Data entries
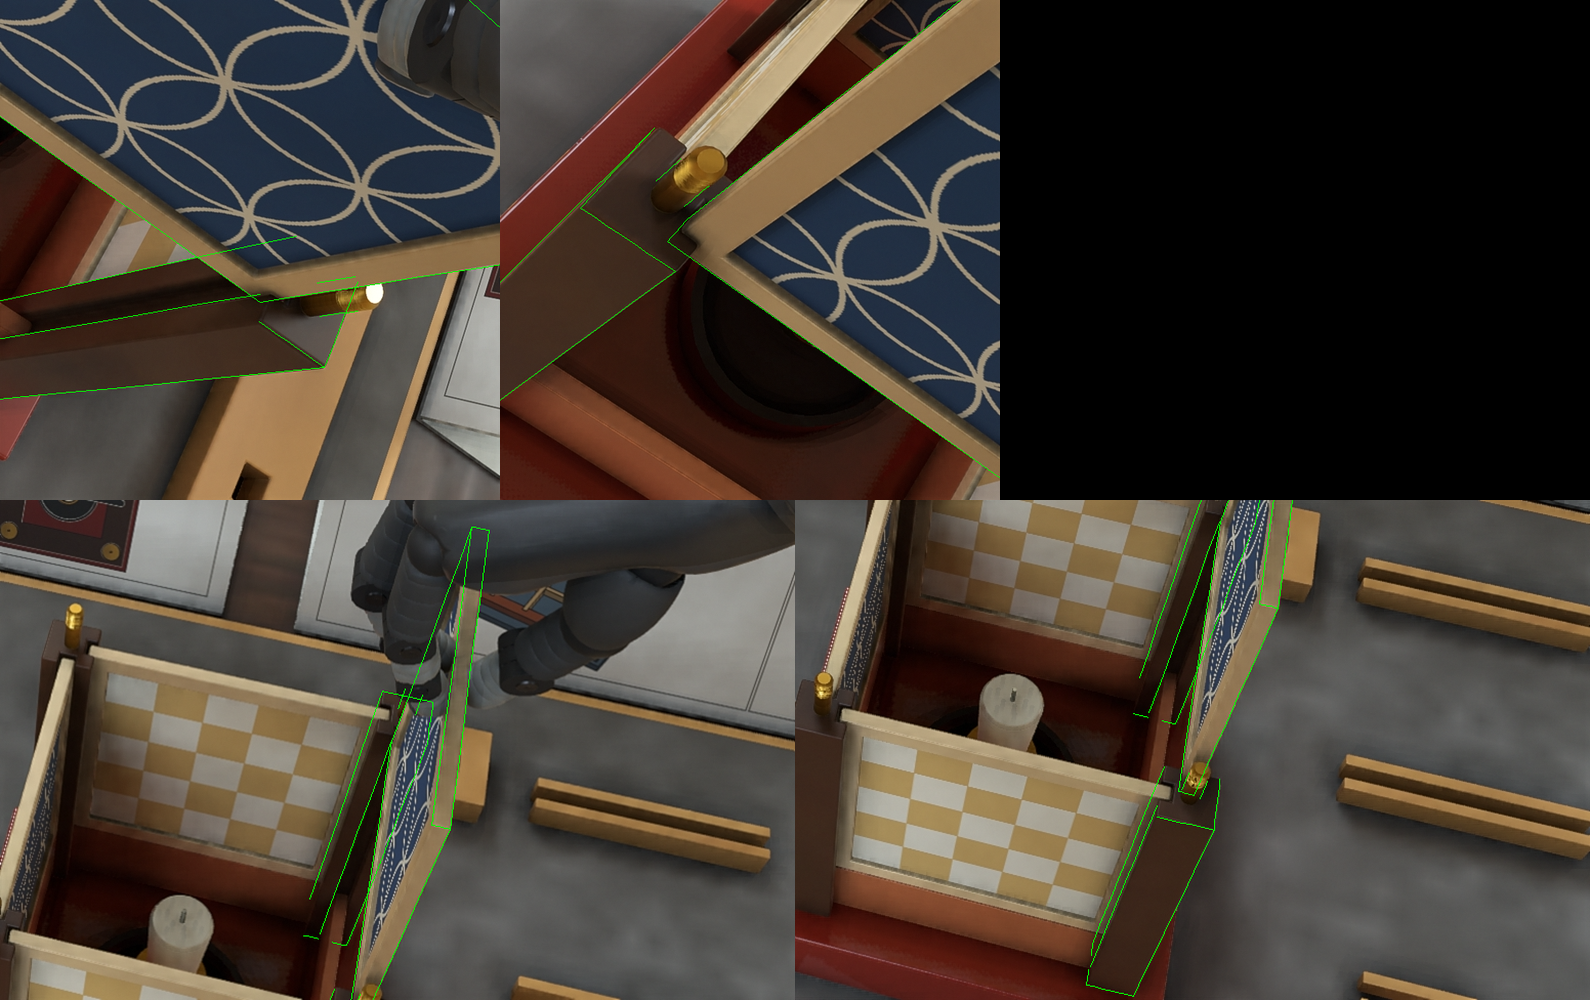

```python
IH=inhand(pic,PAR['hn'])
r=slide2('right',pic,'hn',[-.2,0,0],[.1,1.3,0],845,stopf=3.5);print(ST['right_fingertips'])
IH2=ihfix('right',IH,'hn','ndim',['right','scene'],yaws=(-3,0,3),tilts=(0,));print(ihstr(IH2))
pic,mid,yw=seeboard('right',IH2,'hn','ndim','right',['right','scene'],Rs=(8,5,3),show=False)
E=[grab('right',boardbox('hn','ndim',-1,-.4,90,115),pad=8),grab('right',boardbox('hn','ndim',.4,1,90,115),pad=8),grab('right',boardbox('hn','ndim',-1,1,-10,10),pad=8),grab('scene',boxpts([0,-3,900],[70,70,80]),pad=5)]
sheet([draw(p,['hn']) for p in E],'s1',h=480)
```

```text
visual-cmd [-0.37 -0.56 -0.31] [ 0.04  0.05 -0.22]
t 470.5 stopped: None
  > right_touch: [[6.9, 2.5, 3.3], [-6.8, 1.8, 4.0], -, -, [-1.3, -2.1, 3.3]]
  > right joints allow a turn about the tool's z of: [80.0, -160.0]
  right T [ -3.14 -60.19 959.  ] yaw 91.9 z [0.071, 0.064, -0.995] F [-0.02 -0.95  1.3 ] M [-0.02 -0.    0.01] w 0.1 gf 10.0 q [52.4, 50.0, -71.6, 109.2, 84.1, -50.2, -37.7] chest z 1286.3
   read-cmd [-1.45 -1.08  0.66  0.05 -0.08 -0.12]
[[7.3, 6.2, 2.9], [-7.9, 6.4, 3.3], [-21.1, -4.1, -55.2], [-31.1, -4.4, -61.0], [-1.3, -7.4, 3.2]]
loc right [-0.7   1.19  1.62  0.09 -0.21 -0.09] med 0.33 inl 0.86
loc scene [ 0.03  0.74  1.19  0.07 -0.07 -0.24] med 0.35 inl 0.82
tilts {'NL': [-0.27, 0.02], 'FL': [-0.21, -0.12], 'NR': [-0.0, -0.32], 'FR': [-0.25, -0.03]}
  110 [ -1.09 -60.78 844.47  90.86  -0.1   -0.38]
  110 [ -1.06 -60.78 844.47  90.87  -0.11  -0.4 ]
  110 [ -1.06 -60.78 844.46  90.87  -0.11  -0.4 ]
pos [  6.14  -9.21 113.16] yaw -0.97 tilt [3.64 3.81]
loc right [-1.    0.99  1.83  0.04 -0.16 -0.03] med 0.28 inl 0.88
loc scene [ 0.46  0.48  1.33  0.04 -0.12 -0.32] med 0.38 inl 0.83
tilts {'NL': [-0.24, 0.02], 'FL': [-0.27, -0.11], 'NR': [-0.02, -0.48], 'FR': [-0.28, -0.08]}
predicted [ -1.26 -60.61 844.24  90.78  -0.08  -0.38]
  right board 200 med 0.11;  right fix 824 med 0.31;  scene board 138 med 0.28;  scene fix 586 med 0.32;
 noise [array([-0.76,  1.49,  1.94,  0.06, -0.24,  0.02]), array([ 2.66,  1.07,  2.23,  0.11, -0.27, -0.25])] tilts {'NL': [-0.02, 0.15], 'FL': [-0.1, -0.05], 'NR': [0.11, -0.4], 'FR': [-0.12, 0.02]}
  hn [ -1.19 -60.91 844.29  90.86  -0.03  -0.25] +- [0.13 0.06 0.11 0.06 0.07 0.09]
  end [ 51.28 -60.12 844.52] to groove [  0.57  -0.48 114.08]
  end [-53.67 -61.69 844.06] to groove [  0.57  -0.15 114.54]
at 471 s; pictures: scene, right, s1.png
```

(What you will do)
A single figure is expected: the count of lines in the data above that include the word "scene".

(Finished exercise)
7